Sunday, March 23, 2008

Reasons to marry well, Great White manager paroled and a grisly plot in the Congo

- Let this be a lesson to everyone out there age 18 or above, and maybe even for those a little younger. When you go to marry someone, think carefully and really consider who you’re about to wed. Make the right choice and you have a great partner to go through the rest of your life with. Make the wrong choice and you’re paying alimony and child support out the wazoo and being forced to fork over $375,000 to cover your ex’s legal fees in the child custody case they’re fighting against you. Yes, the Insane One, Britney Spears, has been ordered by an L.A. court commissioner to pony up nearly $400K to finance the attorney’s fees for her former leech, er, husband, K-Dirt Federline. K-Dirt’s attorney had been asking for $500,000, but the commish put the cap on at $375,000. Spears’ own attorney argued that 1) K-Dirt’s lawyer was over-billing his client and 2) K-Dirt could pay for his own attorney, which actually does seem like a reasonable request. Well, reasonable until you realize that Spears is basically financing K-Dirt’s life through alimony and child support payments. All his lawyer needs to do is to throw on a track from K-Dirt’s attempt at a rap album and no judge is going to believe that this guy has any shot of earning a living in his attempted profession. All of this could have been avoided if Brit had been smart enough to not marry a dirtbag, leech, trailer-park bum to begin with, but she really doesn’t have the best judgment, does she…….
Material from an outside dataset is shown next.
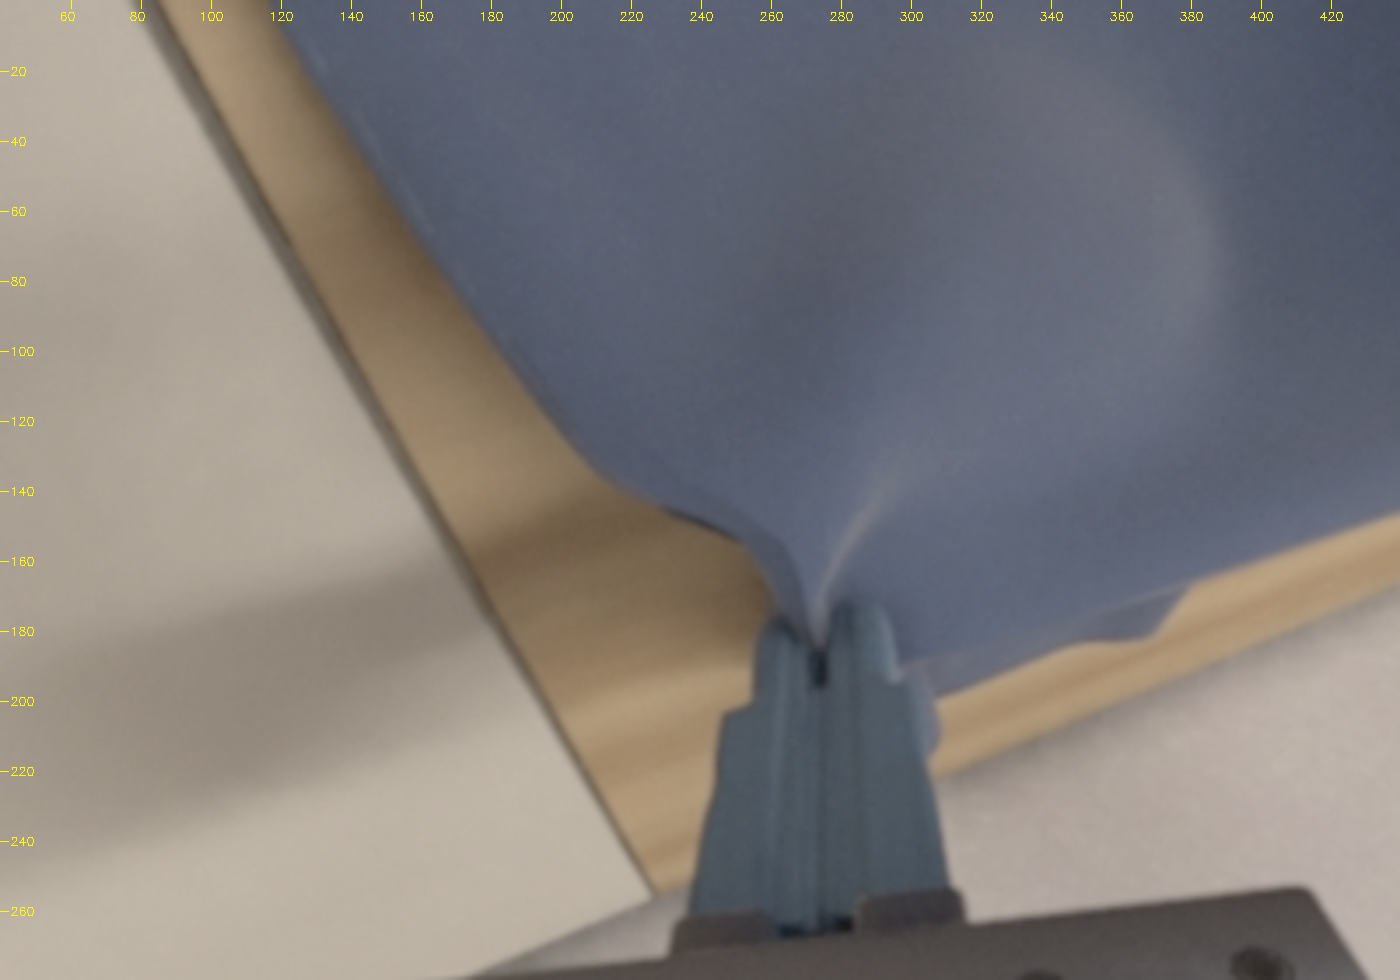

- Thanks for nothing, NCAA Tournament higher seeds. You all systematically destroyed my bracket this weekend by turning in your worst performances at the worst possible time. Let’s begin with America’s chokers, the Duke Blue Devils. Now I’m the first to admit that I hate the Dukies, those arrogant, pompous, condescending, rich, Van-uppity a-holes. However, I bit the bullet this year and actually picked them to advance safely through the tournament’s first three rounds, all the way to the Elite Eight. I usually pick them to get bounced in the first round out of spite, but I banked on them this year. Of course, they promptly let me down by getting bounced in the second round by West Virginia, 73-67. The second-seeded Blue Devils proved they never deserved their seed and busted my bracket with a lackluster effort. Fast forward to today, when Georgetown choked away a double-digit second-half lead to mid-major Davidson, basically a one-man team led by super-shooter Stephen Curry. Davidson 74, Georgetown 70. Thanks for nothing, Hoyas. You became the second #2 seed to lose, but your loss is worse because of that big lead blown and also because you lost to a team seeded 10th. Coming on the heels of colossal letdowns by fourth and fifth-seeded Connecticut and Drake in the opening round and a no-show by fourth-seeded Vanderbilt in the same round, I feel betrayed and bamboozled by you, high seeds. Not that I’m the guy filling out 50 brackets and gambling away half of his savings on the tournament, but when I do pick you to win on the one bracket I fill out, you could at least bother to play a reasonably good game, that’s not too much to ask.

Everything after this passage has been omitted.